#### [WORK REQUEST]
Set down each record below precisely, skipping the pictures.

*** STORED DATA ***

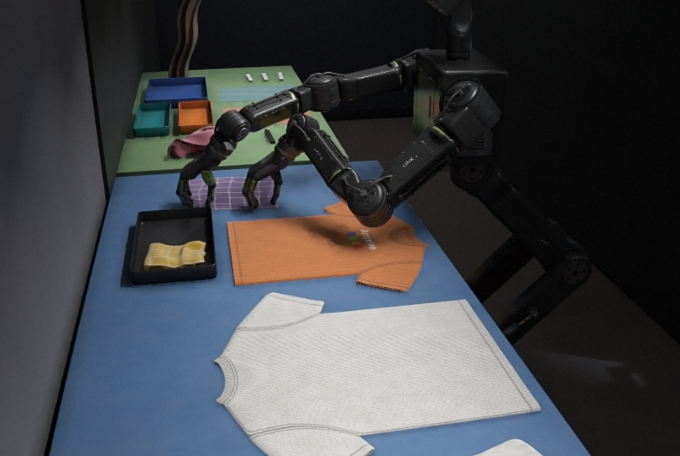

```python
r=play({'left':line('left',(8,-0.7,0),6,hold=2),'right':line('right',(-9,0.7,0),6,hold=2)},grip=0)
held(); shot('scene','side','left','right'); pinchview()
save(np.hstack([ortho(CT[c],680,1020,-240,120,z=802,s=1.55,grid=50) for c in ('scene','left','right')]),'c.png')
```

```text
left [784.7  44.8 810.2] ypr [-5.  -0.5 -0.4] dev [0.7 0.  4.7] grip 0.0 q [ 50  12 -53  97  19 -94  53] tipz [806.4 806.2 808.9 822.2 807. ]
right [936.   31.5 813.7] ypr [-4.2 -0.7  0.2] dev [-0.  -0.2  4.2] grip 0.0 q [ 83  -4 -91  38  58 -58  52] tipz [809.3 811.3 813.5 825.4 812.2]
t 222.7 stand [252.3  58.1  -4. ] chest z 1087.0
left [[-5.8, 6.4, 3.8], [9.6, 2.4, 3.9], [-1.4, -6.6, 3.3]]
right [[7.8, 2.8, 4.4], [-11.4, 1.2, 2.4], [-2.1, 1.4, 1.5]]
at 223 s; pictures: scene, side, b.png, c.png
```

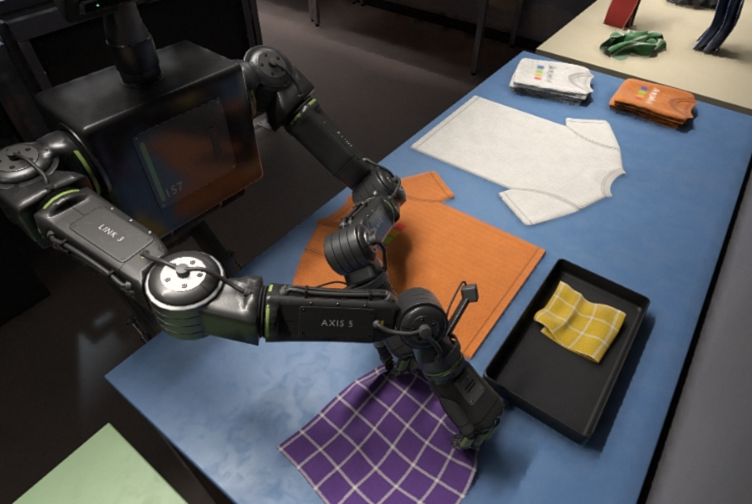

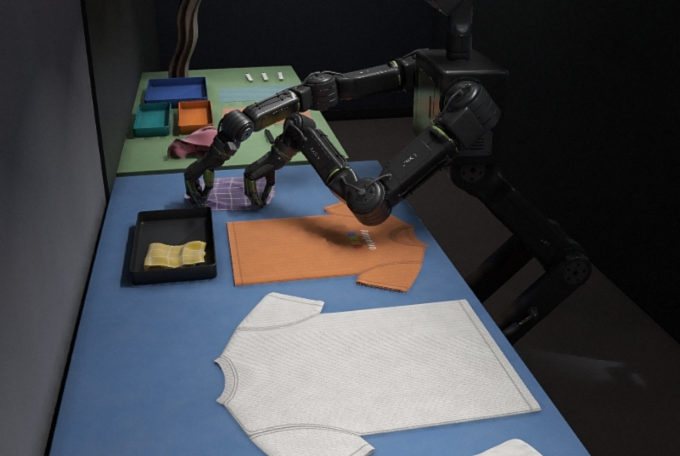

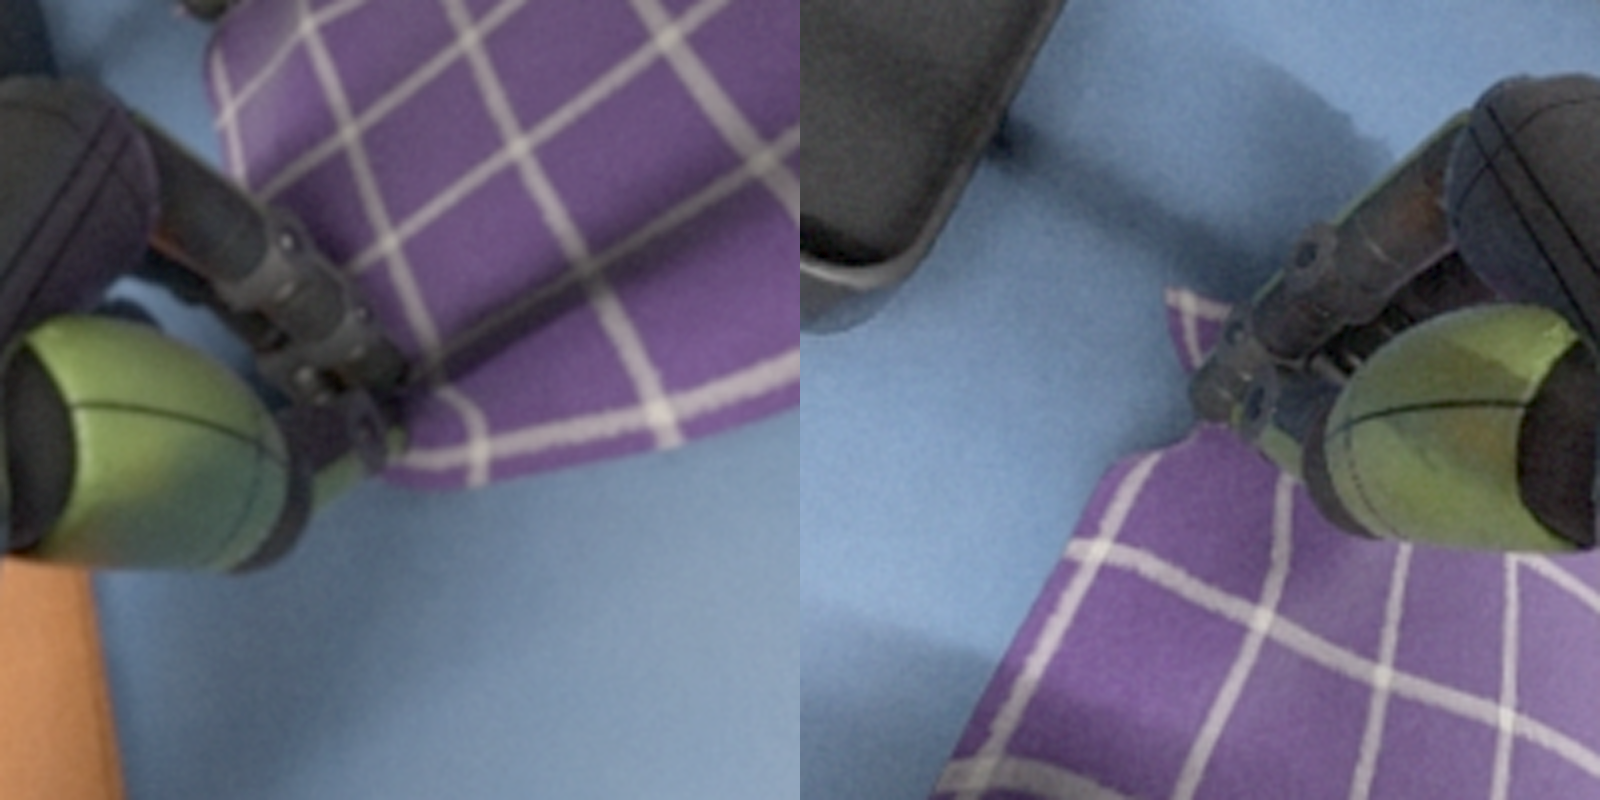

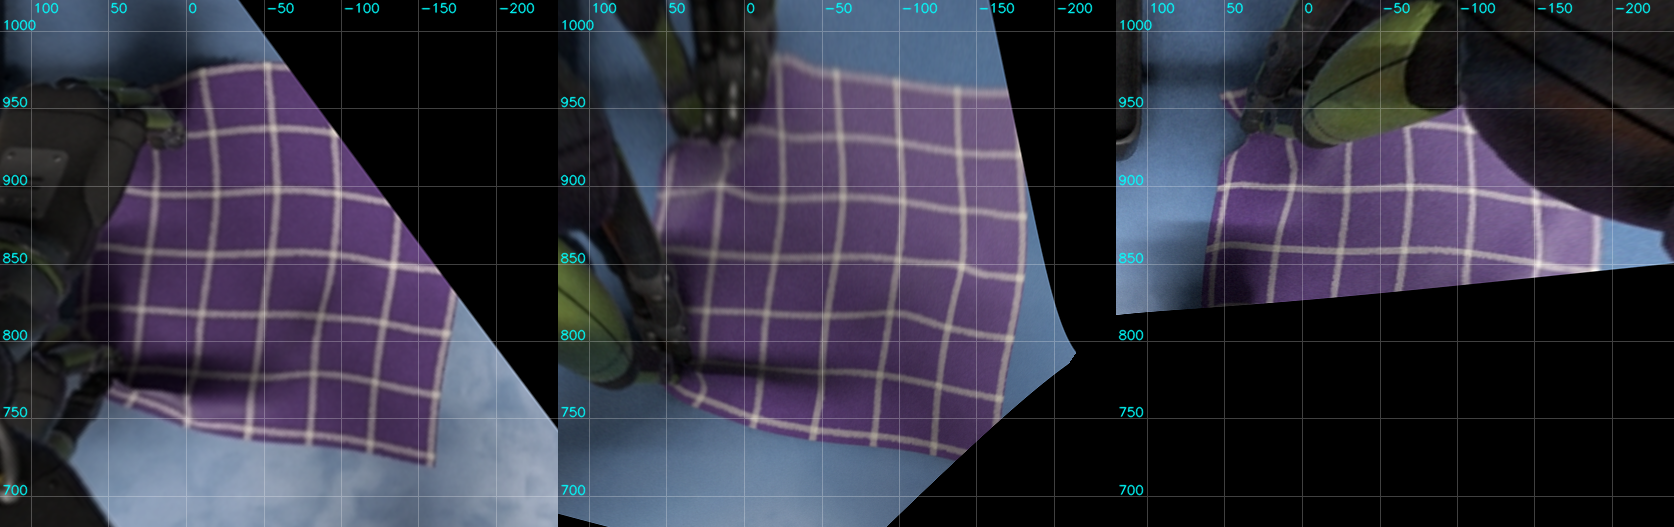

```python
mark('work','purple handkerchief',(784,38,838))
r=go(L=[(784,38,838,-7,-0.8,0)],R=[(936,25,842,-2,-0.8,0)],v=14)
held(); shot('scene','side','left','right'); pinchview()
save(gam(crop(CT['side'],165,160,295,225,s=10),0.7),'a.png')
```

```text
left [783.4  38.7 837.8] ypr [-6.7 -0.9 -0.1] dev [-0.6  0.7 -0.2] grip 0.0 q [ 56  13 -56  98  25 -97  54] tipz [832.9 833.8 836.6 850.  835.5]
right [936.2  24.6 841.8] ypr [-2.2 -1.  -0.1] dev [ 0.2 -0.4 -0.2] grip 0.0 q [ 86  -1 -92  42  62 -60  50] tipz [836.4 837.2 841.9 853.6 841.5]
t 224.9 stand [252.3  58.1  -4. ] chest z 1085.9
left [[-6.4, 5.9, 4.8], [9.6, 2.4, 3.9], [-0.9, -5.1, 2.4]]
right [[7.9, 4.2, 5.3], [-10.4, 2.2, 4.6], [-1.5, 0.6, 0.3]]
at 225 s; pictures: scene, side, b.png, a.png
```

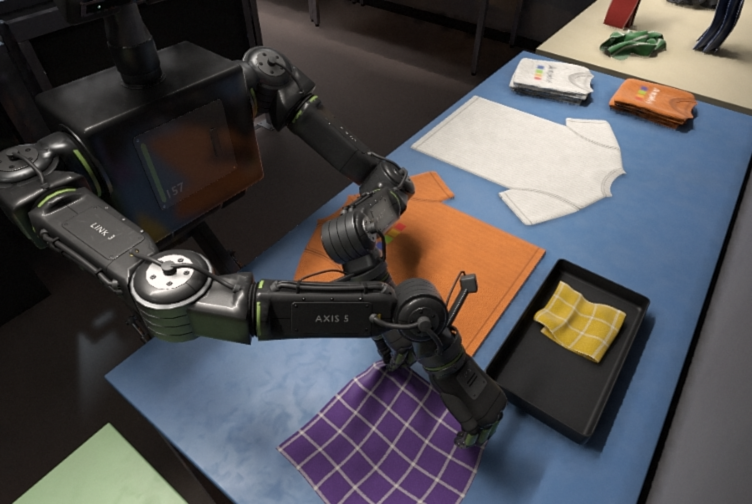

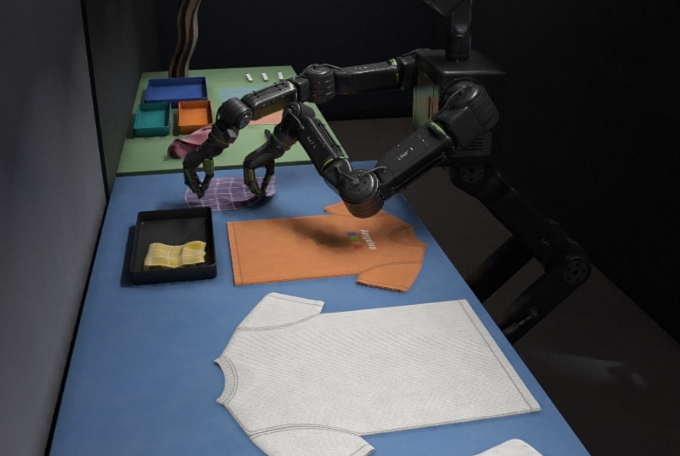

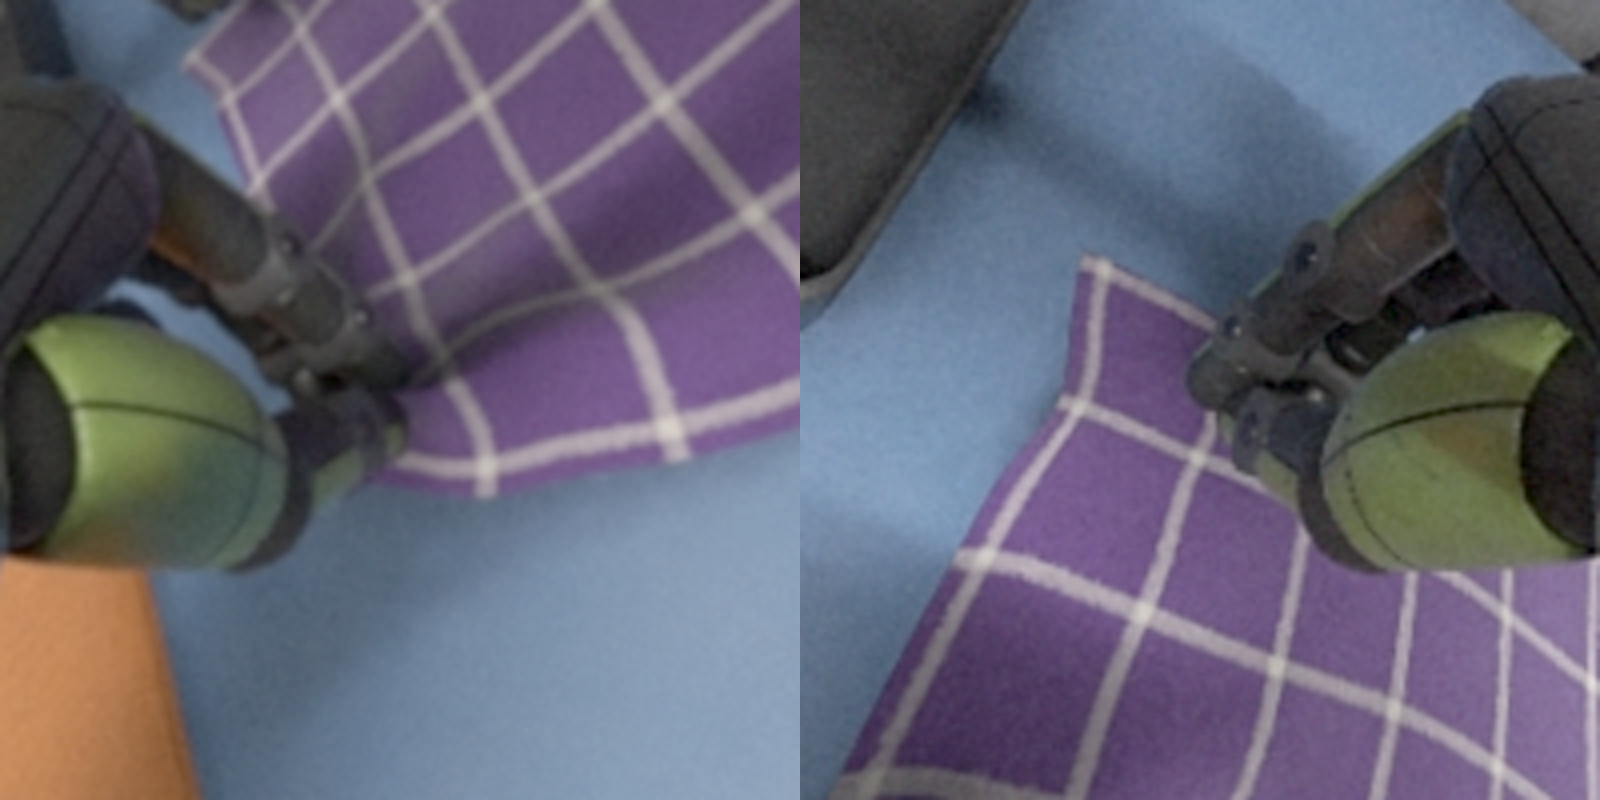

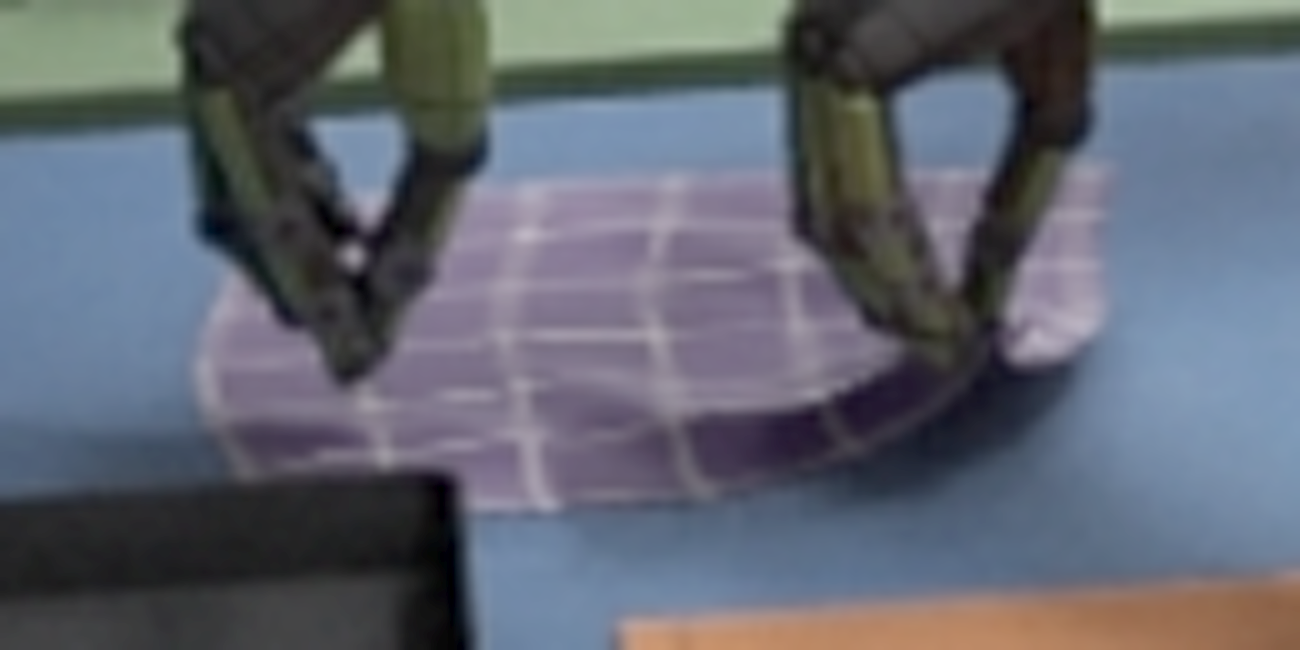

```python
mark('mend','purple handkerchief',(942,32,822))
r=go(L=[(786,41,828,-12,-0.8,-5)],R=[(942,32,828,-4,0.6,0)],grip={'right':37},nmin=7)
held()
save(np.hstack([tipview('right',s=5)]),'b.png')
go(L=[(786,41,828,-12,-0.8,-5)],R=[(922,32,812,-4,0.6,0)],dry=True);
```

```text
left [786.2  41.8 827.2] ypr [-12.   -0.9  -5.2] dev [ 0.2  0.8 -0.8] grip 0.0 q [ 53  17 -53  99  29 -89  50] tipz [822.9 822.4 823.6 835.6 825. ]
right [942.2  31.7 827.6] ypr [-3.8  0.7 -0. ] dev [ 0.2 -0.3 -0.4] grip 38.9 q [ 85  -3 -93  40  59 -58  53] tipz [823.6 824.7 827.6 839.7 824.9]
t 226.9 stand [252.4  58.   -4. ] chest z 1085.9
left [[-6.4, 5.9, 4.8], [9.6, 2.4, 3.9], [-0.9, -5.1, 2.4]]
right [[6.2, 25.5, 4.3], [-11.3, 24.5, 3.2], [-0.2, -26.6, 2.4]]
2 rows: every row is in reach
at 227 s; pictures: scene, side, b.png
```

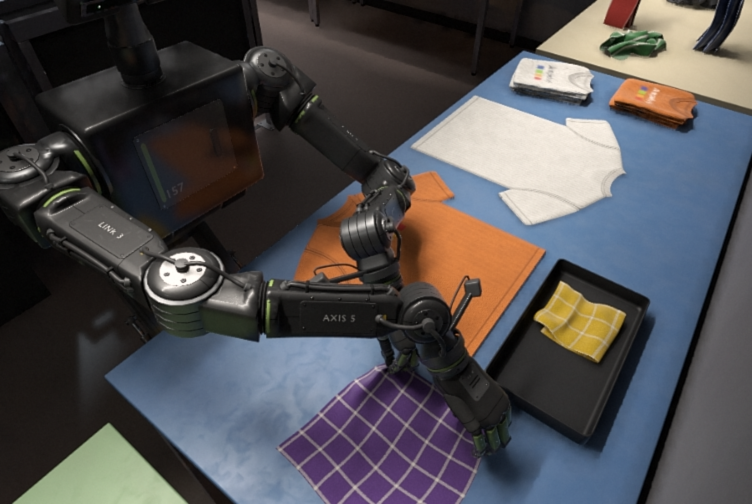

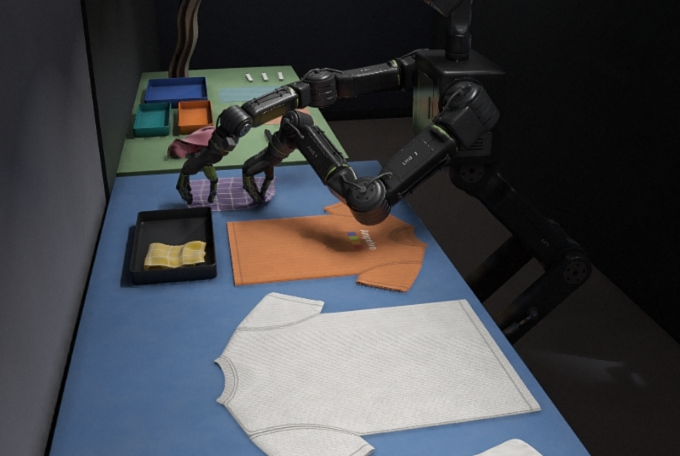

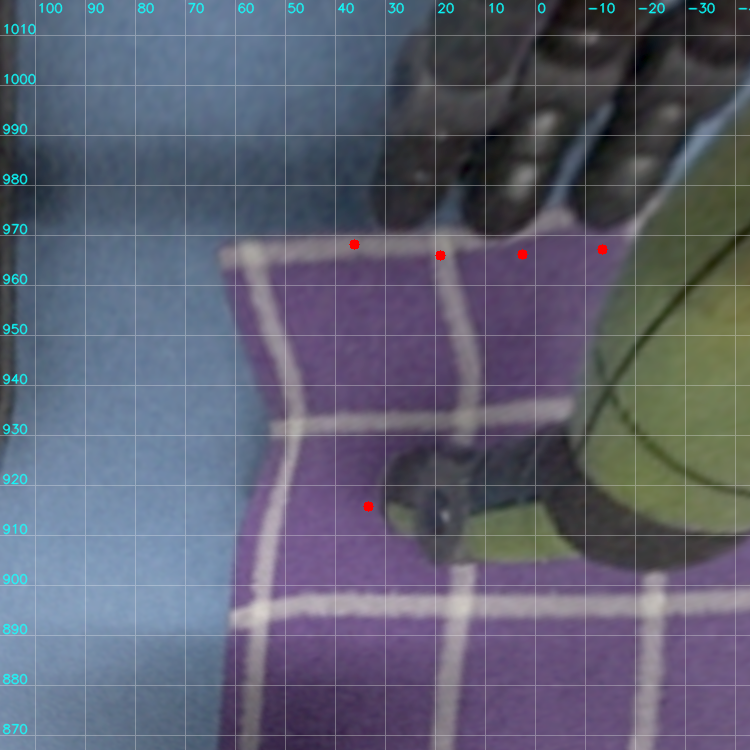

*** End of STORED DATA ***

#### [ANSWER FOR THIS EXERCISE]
```python
r=play({'left':line('left',(8,-0.7,0),6,hold=2),'right':line('right',(-9,0.7,0),6,hold=2)},grip=0)
held(); shot('scene','side','left','right'); pinchview()
save(np.hstack([ortho(CT[c],680,1020,-240,120,z=802,s=1.55,grid=50) for c in ('scene','left','right')]),'c.png')
```

```text
left [784.7  44.8 810.2] ypr [-5.  -0.5 -0.4] dev [0.7 0.  4.7] grip 0.0 q [ 50  12 -53  97  19 -94  53] tipz [806.4 806.2 808.9 822.2 807. ]
right [936.   31.5 813.7] ypr [-4.2 -0.7  0.2] dev [-0.  -0.2  4.2] grip 0.0 q [ 83  -4 -91  38  58 -58  52] tipz [809.3 811.3 813.5 825.4 812.2]
t 222.7 stand [252.3  58.1  -4. ] chest z 1087.0
left [[-5.8, 6.4, 3.8], [9.6, 2.4, 3.9], [-1.4, -6.6, 3.3]]
right [[7.8, 2.8, 4.4], [-11.4, 1.2, 2.4], [-2.1, 1.4, 1.5]]
at 223 s; pictures: scene, side, b.png, c.png
```





```python
mark('work','purple handkerchief',(784,38,838))
r=go(L=[(784,38,838,-7,-0.8,0)],R=[(936,25,842,-2,-0.8,0)],v=14)
held(); shot('scene','side','left','right'); pinchview()
save(gam(crop(CT['side'],165,160,295,225,s=10),0.7),'a.png')
```

```text
left [783.4  38.7 837.8] ypr [-6.7 -0.9 -0.1] dev [-0.6  0.7 -0.2] grip 0.0 q [ 56  13 -56  98  25 -97  54] tipz [832.9 833.8 836.6 850.  835.5]
right [936.2  24.6 841.8] ypr [-2.2 -1.  -0.1] dev [ 0.2 -0.4 -0.2] grip 0.0 q [ 86  -1 -92  42  62 -60  50] tipz [836.4 837.2 841.9 853.6 841.5]
t 224.9 stand [252.3  58.1  -4. ] chest z 1085.9
left [[-6.4, 5.9, 4.8], [9.6, 2.4, 3.9], [-0.9, -5.1, 2.4]]
right [[7.9, 4.2, 5.3], [-10.4, 2.2, 4.6], [-1.5, 0.6, 0.3]]
at 225 s; pictures: scene, side, b.png, a.png
```





```python
mark('mend','purple handkerchief',(942,32,822))
r=go(L=[(786,41,828,-12,-0.8,-5)],R=[(942,32,828,-4,0.6,0)],grip={'right':37},nmin=7)
held()
save(np.hstack([tipview('right',s=5)]),'b.png')
go(L=[(786,41,828,-12,-0.8,-5)],R=[(922,32,812,-4,0.6,0)],dry=True);
```

```text
left [786.2  41.8 827.2] ypr [-12.   -0.9  -5.2] dev [ 0.2  0.8 -0.8] grip 0.0 q [ 53  17 -53  99  29 -89  50] tipz [822.9 822.4 823.6 835.6 825. ]
right [942.2  31.7 827.6] ypr [-3.8  0.7 -0. ] dev [ 0.2 -0.3 -0.4] grip 38.9 q [ 85  -3 -93  40  59 -58  53] tipz [823.6 824.7 827.6 839.7 824.9]
t 226.9 stand [252.4  58.   -4. ] chest z 1085.9
left [[-6.4, 5.9, 4.8], [9.6, 2.4, 3.9], [-0.9, -5.1, 2.4]]
right [[6.2, 25.5, 4.3], [-11.3, 24.5, 3.2], [-0.2, -26.6, 2.4]]
2 rows: every row is in reach
at 227 s; pictures: scene, side, b.png
```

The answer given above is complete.